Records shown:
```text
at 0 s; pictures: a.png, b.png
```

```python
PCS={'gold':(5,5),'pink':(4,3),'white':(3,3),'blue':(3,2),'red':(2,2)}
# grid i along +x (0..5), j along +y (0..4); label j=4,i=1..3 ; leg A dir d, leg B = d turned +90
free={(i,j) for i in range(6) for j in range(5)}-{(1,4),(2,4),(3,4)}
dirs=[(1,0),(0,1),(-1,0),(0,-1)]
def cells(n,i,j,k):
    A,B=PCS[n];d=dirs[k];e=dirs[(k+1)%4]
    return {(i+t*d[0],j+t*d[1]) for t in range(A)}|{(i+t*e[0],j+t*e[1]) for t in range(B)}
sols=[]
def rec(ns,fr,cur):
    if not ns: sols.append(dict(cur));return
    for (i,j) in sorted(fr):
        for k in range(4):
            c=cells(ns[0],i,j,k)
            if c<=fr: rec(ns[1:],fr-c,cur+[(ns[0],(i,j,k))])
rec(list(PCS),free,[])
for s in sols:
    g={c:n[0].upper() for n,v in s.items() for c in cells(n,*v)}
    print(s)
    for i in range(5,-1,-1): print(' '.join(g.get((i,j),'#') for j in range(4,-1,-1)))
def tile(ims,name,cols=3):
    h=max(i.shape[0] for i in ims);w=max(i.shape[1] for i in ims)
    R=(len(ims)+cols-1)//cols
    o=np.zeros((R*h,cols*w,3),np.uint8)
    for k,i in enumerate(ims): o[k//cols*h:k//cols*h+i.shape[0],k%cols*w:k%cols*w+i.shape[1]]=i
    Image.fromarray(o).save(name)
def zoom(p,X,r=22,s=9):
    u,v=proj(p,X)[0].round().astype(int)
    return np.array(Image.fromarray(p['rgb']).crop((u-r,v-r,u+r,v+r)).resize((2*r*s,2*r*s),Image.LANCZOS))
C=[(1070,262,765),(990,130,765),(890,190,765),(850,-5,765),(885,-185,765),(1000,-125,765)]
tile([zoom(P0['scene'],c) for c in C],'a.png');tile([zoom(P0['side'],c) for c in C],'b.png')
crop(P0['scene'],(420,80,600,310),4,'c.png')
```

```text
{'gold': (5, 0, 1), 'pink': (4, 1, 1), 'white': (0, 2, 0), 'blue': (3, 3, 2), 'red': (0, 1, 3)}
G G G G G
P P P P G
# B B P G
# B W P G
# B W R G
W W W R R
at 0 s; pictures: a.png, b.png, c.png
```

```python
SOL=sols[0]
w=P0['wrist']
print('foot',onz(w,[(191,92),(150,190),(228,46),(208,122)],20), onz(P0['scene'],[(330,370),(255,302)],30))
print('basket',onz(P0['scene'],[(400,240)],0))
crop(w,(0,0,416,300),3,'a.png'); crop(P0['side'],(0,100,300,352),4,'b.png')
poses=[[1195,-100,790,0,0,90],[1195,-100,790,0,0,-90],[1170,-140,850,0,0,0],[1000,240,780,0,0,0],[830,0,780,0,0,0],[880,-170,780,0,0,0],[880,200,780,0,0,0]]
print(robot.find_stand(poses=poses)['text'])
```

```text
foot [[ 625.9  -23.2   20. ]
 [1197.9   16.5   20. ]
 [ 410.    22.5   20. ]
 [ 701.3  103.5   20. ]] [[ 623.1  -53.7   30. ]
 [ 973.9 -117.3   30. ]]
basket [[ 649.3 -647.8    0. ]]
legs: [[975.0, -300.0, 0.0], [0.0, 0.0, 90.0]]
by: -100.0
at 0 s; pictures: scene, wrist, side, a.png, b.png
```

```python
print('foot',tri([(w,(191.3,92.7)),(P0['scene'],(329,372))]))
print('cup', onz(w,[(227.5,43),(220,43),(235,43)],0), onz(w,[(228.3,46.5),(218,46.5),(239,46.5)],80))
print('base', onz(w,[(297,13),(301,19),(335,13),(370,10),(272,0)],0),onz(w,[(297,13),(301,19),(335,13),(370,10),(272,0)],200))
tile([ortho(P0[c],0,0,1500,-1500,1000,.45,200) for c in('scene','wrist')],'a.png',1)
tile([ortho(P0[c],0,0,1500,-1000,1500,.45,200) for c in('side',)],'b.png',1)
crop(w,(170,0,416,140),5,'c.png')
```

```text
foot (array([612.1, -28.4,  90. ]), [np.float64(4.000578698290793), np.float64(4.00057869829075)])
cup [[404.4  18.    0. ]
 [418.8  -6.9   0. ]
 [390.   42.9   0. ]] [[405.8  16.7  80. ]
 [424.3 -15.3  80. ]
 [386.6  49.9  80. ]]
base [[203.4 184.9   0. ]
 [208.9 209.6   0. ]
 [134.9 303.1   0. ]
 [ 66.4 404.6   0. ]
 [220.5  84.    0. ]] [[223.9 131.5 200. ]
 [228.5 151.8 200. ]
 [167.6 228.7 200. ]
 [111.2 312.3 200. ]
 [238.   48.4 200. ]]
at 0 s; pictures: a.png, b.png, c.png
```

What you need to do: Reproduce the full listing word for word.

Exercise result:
```text
at 0 s; pictures: a.png, b.png
```

```python
PCS={'gold':(5,5),'pink':(4,3),'white':(3,3),'blue':(3,2),'red':(2,2)}
# grid i along +x (0..5), j along +y (0..4); label j=4,i=1..3 ; leg A dir d, leg B = d turned +90
free={(i,j) for i in range(6) for j in range(5)}-{(1,4),(2,4),(3,4)}
dirs=[(1,0),(0,1),(-1,0),(0,-1)]
def cells(n,i,j,k):
    A,B=PCS[n];d=dirs[k];e=dirs[(k+1)%4]
    return {(i+t*d[0],j+t*d[1]) for t in range(A)}|{(i+t*e[0],j+t*e[1]) for t in range(B)}
sols=[]
def rec(ns,fr,cur):
    if not ns: sols.append(dict(cur));return
    for (i,j) in sorted(fr):
        for k in range(4):
            c=cells(ns[0],i,j,k)
            if c<=fr: rec(ns[1:],fr-c,cur+[(ns[0],(i,j,k))])
rec(list(PCS),free,[])
for s in sols:
    g={c:n[0].upper() for n,v in s.items() for c in cells(n,*v)}
    print(s)
    for i in range(5,-1,-1): print(' '.join(g.get((i,j),'#') for j in range(4,-1,-1)))
def tile(ims,name,cols=3):
    h=max(i.shape[0] for i in ims);w=max(i.shape[1] for i in ims)
    R=(len(ims)+cols-1)//cols
    o=np.zeros((R*h,cols*w,3),np.uint8)
    for k,i in enumerate(ims): o[k//cols*h:k//cols*h+i.shape[0],k%cols*w:k%cols*w+i.shape[1]]=i
    Image.fromarray(o).save(name)
def zoom(p,X,r=22,s=9):
    u,v=proj(p,X)[0].round().astype(int)
    return np.array(Image.fromarray(p['rgb']).crop((u-r,v-r,u+r,v+r)).resize((2*r*s,2*r*s),Image.LANCZOS))
C=[(1070,262,765),(990,130,765),(890,190,765),(850,-5,765),(885,-185,765),(1000,-125,765)]
tile([zoom(P0['scene'],c) for c in C],'a.png');tile([zoom(P0['side'],c) for c in C],'b.png')
crop(P0['scene'],(420,80,600,310),4,'c.png')
```

```text
{'gold': (5, 0, 1), 'pink': (4, 1, 1), 'white': (0, 2, 0), 'blue': (3, 3, 2), 'red': (0, 1, 3)}
G G G G G
P P P P G
# B B P G
# B W P G
# B W R G
W W W R R
at 0 s; pictures: a.png, b.png, c.png
```

```python
SOL=sols[0]
w=P0['wrist']
print('foot',onz(w,[(191,92),(150,190),(228,46),(208,122)],20), onz(P0['scene'],[(330,370),(255,302)],30))
print('basket',onz(P0['scene'],[(400,240)],0))
crop(w,(0,0,416,300),3,'a.png'); crop(P0['side'],(0,100,300,352),4,'b.png')
poses=[[1195,-100,790,0,0,90],[1195,-100,790,0,0,-90],[1170,-140,850,0,0,0],[1000,240,780,0,0,0],[830,0,780,0,0,0],[880,-170,780,0,0,0],[880,200,780,0,0,0]]
print(robot.find_stand(poses=poses)['text'])
```

```text
foot [[ 625.9  -23.2   20. ]
 [1197.9   16.5   20. ]
 [ 410.    22.5   20. ]
 [ 701.3  103.5   20. ]] [[ 623.1  -53.7   30. ]
 [ 973.9 -117.3   30. ]]
basket [[ 649.3 -647.8    0. ]]
legs: [[975.0, -300.0, 0.0], [0.0, 0.0, 90.0]]
by: -100.0
at 0 s; pictures: scene, wrist, side, a.png, b.png
```

```python
print('foot',tri([(w,(191.3,92.7)),(P0['scene'],(329,372))]))
print('cup', onz(w,[(227.5,43),(220,43),(235,43)],0), onz(w,[(228.3,46.5),(218,46.5),(239,46.5)],80))
print('base', onz(w,[(297,13),(301,19),(335,13),(370,10),(272,0)],0),onz(w,[(297,13),(301,19),(335,13),(370,10),(272,0)],200))
tile([ortho(P0[c],0,0,1500,-1500,1000,.45,200) for c in('scene','wrist')],'a.png',1)
tile([ortho(P0[c],0,0,1500,-1000,1500,.45,200) for c in('side',)],'b.png',1)
crop(w,(170,0,416,140),5,'c.png')
```

```text
foot (array([612.1, -28.4,  90. ]), [np.float64(4.000578698290793), np.float64(4.00057869829075)])
cup [[404.4  18.    0. ]
 [418.8  -6.9   0. ]
 [390.   42.9   0. ]] [[405.8  16.7  80. ]
 [424.3 -15.3  80. ]
 [386.6  49.9  80. ]]
base [[203.4 184.9   0. ]
 [208.9 209.6   0. ]
 [134.9 303.1   0. ]
 [ 66.4 404.6   0. ]
 [220.5  84.    0. ]] [[223.9 131.5 200. ]
 [228.5 151.8 200. ]
 [167.6 228.7 200. ]
 [111.2 312.3 200. ]
 [238.   48.4 200. ]]
at 0 s; pictures: a.png, b.png, c.png
```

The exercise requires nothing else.